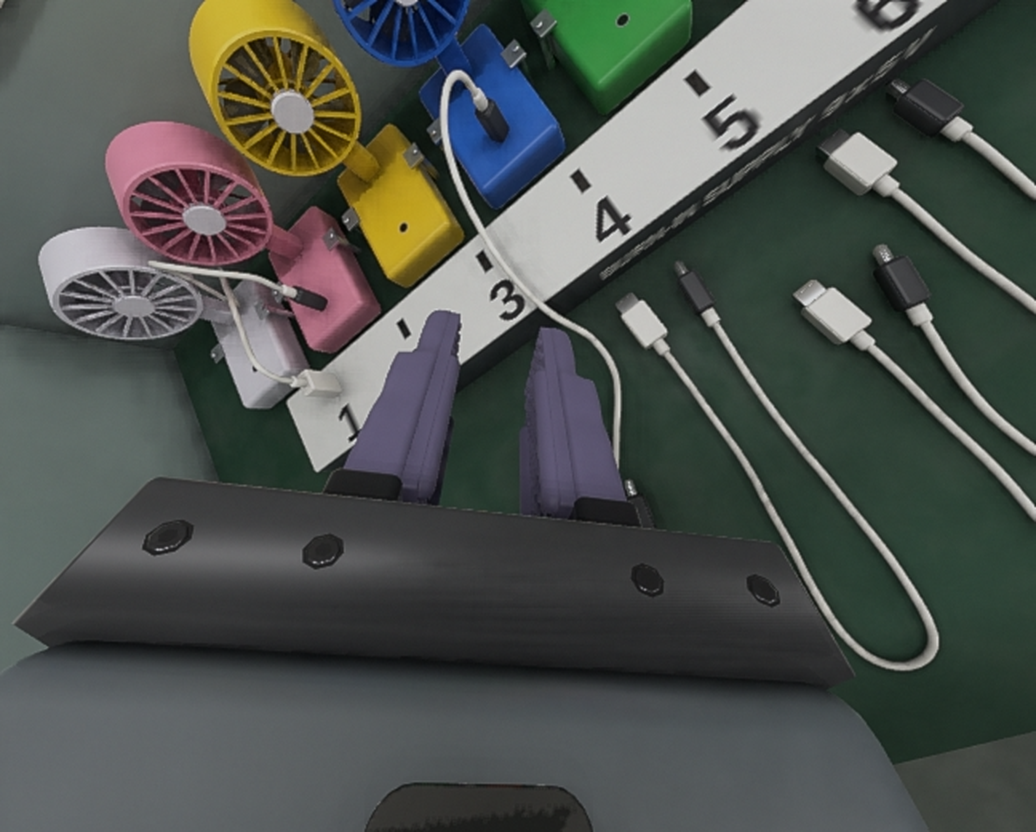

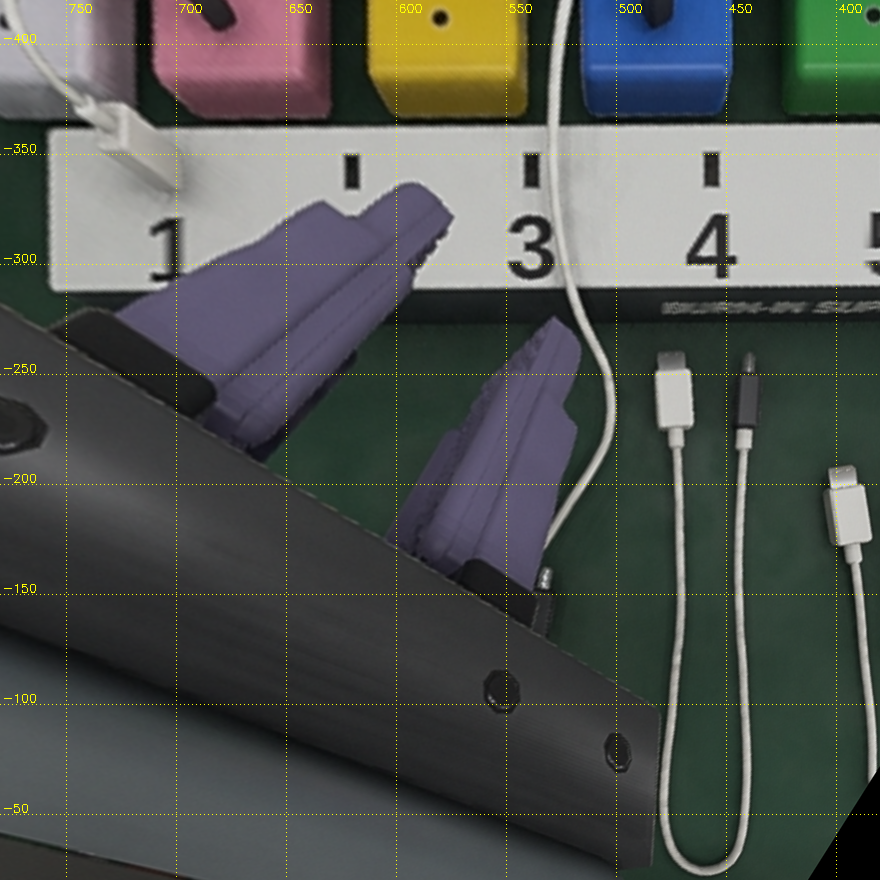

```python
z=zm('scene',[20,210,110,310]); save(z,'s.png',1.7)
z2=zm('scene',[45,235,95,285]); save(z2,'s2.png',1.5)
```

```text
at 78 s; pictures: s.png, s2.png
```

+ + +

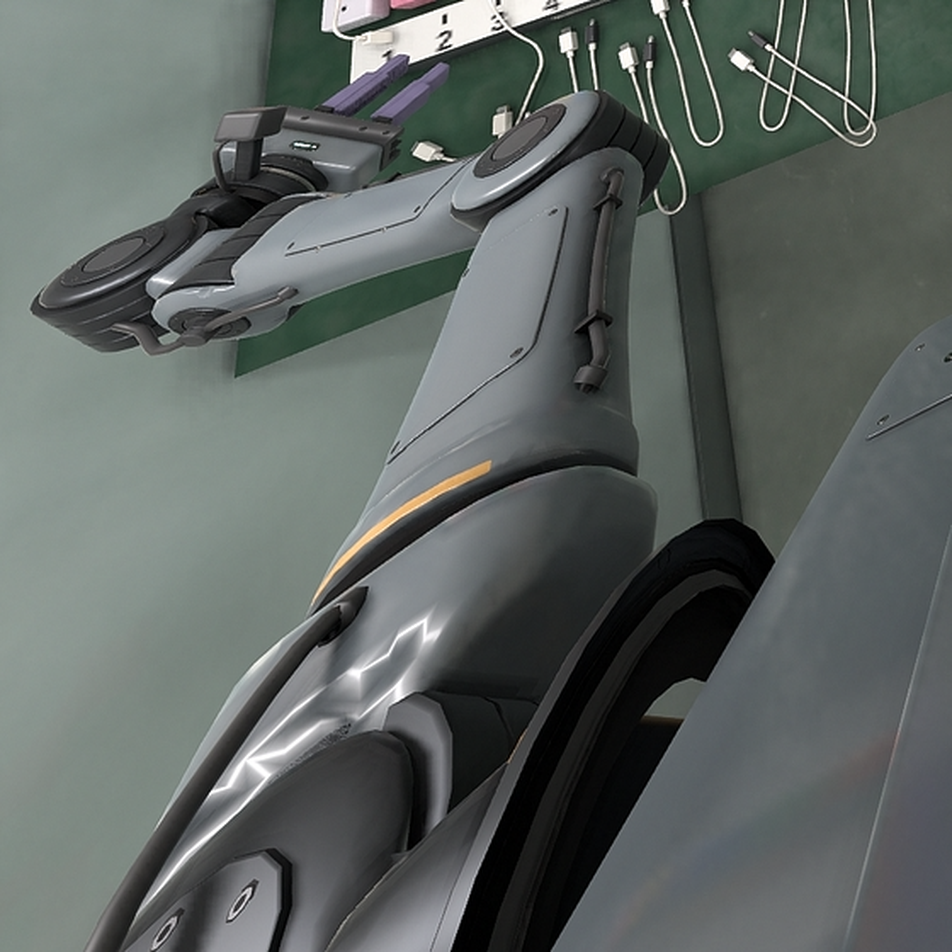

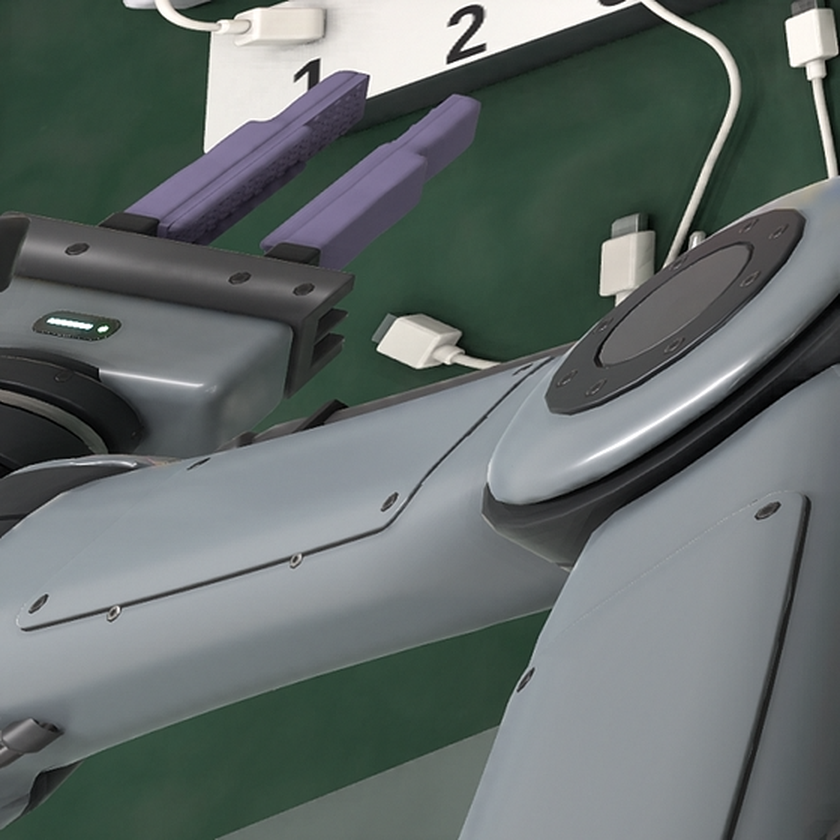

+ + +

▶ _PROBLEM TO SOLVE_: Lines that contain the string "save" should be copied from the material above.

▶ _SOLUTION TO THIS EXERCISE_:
z=zm('scene',[20,210,110,310]); save(z,'s.png',1.7)
z2=zm('scene',[45,235,95,285]); save(z2,'s2.png',1.5)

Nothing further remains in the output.